Le parole fanno l’amore sulla pagina come mosche nella calura estiva e
il poeta non ne è altro che lo spettatore stupefatto.
Cosa ho imparato dagli spaghetti
di Charles SIMIC (trad. Alberto Fraccacreta)
Non ho bisogno di essere messo sotto ipnosi per recuperare il ricordo del primo piatto di
spaghetti che abbia mai mangiato. Sono arrivato tardi al
cibo italiano. Mia nonna e mia madre preparavano tagliatelle e maccheroni, ma
nient’altro che potesse essere lontanamente descritto come italiano. Nella famiglia di
mia madre, l’aglio e l’olio d’oliva, due delle impareggiabili delizie
della vita, erano considerati con orrore, come qualcosa con cui le persone di etnia e classe
sospette ricoprivano il loro cibo. Fu su una pizza che l’aglio in quantità oscene
entrò per la prima volta in casa nostra. Quanto agli spaghetti, magari li servivano in
una scodella, ma uscivano da una lattina comprata al supermercato. È vero, mio padre
ogni tanto portava a casa una bottiglia di Chianti, un po’ di salame genovese e un
provolone, ma questi li consumava per lo più da solo, dato che io e mio fratello
eravamo restii a condividere un rito che mia madre apertamente disapprovava. Con il crollo
del matrimonio dei miei genitori, quando mi sono trasferito all’età di 18 anni,
non mi sono reso conto che alla fine avrei trovato una casa surrogata nei ristoranti
italiani.
Nell’agosto del 1956 trovai lavoro al «Chicago Sun-Times» e un
piccolo appartamento vicino al Lincoln Park. Avevo un diploma di scuola
superiore, ma non avevo soldi per andare al college se non di notte. Ho mangiato per lo
più in cucchiai unti fino a quando un collega con cui lavoravo mi ha portato in un
ristorante cinese e infine in uno italiano. Prima di andare oltre, lasciatemi dire che i
camerieri fanno la differenza nei ristoranti italiani. Chiacchieravano con me e commentavano
i piatti che ordinavo. Col tempo sono diventati i miei professori in quello che si è
rivelato essere uno studio per tutta la vita. Fin da quando ero solo all’asilo, ho
imparato le nozioni di base come il pane all’aglio, le olive verdi e nere, le
acciughe, il minestrone, la lasagna, la parmigiana di vitello, la salsiccia e i peperoni.

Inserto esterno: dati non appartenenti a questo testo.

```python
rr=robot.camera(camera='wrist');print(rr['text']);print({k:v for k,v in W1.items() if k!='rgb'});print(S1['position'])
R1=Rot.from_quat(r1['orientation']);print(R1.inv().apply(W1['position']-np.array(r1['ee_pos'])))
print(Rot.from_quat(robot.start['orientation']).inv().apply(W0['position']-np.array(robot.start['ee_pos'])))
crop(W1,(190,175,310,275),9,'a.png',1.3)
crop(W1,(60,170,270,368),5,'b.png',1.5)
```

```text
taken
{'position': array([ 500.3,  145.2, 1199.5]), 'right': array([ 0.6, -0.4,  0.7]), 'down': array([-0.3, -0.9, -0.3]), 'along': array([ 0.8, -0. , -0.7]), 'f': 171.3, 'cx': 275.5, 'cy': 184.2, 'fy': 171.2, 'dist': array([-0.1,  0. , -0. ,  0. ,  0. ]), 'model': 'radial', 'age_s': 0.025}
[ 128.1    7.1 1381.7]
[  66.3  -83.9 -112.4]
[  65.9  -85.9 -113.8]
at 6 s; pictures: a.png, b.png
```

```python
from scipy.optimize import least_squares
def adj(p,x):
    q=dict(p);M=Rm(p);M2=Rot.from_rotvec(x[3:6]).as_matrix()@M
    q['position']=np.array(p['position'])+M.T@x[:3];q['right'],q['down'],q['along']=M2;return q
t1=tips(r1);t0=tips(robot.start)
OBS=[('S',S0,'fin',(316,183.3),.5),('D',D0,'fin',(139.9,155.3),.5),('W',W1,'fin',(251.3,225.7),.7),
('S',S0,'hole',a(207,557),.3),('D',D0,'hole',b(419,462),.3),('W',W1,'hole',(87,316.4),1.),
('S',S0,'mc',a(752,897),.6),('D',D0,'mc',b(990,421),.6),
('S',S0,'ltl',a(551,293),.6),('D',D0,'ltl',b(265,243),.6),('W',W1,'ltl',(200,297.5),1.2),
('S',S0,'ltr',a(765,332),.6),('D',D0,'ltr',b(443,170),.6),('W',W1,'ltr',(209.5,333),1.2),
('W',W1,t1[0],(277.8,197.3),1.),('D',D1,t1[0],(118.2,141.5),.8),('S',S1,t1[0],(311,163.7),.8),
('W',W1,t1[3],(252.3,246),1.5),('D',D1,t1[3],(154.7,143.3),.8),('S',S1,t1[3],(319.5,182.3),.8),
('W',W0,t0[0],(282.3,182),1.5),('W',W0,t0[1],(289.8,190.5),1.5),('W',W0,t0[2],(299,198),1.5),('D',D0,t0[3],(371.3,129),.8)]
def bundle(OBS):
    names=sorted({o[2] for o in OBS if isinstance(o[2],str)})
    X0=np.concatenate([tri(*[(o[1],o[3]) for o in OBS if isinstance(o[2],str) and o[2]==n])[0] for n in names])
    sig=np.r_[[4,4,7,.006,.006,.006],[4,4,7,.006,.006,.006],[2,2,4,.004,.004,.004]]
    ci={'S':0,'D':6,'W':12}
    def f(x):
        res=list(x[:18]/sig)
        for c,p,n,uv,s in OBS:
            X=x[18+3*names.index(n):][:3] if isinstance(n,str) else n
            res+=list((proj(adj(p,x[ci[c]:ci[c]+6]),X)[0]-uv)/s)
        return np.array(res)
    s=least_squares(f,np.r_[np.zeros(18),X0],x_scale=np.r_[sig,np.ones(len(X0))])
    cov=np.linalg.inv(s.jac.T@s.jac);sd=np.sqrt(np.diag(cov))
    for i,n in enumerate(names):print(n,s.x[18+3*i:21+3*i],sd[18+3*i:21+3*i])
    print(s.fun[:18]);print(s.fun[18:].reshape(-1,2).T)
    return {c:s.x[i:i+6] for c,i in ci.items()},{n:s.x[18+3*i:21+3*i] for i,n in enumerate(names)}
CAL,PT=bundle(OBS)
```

Ero l’animale domestico di un insegnante — si potrebbe dire — disposto a
inventarsi qualsiasi cosa e a gradire che assaggiassi tutto. Cinquant’anni fa,
mangiare molto era ancora considerato una prova di buona salute. La filosofia era: più
mangiavi, più eri felice. Non avevo bisogno di essere convinto. Sono tornato dai miei
amici italiani ogni volta che ne ho avuto l’occasione.